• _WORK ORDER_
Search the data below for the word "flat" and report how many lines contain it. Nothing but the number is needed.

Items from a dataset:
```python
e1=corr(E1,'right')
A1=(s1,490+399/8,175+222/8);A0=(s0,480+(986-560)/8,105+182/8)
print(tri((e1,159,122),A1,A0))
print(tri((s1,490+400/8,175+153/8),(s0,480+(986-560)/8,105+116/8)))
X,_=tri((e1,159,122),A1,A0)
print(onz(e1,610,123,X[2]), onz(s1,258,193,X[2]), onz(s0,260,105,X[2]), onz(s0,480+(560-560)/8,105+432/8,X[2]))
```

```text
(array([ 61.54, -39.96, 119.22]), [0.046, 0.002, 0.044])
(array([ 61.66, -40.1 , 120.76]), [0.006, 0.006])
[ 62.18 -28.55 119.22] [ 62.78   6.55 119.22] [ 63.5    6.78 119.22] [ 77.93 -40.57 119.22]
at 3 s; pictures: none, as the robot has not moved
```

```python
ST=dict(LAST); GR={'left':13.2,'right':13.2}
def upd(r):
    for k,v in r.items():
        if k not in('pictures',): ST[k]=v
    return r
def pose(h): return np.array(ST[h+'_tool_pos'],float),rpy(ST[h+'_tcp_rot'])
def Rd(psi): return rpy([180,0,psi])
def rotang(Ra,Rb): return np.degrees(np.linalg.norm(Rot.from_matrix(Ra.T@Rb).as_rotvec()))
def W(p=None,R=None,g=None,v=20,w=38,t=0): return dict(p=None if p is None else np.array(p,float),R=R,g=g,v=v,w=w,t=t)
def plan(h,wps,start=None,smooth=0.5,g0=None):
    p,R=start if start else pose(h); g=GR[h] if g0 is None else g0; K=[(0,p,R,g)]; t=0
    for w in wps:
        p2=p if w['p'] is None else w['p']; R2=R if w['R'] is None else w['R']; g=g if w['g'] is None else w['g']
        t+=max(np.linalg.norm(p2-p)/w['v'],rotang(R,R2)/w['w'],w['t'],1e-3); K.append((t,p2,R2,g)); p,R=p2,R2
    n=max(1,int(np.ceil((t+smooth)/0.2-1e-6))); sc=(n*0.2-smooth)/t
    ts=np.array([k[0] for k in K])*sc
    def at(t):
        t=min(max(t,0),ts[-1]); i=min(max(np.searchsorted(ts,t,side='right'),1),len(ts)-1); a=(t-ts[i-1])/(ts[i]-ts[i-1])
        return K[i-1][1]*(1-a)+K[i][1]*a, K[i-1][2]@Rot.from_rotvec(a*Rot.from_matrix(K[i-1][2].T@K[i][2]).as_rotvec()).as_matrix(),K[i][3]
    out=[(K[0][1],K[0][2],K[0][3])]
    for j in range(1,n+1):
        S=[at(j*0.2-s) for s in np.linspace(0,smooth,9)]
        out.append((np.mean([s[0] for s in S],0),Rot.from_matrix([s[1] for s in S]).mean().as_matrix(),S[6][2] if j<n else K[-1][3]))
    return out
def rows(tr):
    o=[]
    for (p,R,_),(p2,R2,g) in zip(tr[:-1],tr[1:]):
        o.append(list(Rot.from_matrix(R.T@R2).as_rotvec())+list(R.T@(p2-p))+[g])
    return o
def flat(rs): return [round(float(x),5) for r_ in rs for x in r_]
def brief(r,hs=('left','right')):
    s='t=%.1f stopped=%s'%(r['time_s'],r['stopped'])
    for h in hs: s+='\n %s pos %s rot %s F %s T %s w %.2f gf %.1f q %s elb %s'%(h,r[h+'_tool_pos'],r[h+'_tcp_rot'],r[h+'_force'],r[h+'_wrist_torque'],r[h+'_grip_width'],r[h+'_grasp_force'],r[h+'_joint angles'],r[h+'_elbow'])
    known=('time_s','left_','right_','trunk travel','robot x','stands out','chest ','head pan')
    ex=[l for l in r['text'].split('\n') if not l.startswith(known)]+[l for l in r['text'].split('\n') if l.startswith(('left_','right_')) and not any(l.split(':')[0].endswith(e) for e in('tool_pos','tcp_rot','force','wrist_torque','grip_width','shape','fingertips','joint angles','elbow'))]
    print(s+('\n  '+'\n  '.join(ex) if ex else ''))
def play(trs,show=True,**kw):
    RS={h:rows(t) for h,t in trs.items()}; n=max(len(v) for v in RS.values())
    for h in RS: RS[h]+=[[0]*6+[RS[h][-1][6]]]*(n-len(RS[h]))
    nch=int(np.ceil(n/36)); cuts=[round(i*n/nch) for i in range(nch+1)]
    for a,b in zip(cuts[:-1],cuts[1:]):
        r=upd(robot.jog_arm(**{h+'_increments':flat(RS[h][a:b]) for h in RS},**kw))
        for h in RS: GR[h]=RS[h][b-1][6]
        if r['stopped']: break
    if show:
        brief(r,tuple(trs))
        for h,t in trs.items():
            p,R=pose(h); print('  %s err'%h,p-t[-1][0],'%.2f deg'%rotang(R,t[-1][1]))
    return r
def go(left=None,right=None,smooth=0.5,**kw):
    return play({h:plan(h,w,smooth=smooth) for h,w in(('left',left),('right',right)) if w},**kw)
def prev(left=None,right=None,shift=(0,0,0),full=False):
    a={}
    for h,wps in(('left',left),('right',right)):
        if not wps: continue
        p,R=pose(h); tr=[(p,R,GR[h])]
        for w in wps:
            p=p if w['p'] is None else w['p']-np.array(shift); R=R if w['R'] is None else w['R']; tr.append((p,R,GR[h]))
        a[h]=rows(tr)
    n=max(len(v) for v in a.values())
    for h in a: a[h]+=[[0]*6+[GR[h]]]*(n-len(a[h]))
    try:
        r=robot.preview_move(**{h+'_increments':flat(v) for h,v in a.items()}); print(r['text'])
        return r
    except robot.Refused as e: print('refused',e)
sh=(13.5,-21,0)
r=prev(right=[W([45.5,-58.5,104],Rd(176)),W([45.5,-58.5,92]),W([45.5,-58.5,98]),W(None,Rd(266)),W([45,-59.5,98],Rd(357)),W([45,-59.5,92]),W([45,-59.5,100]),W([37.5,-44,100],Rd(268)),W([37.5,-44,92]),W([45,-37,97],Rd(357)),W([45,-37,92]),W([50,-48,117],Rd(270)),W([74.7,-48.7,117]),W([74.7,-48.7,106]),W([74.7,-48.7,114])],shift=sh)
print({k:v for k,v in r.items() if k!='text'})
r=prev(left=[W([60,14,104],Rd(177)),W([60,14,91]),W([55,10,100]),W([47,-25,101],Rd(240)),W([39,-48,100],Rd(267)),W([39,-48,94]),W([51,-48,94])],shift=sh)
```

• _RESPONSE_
3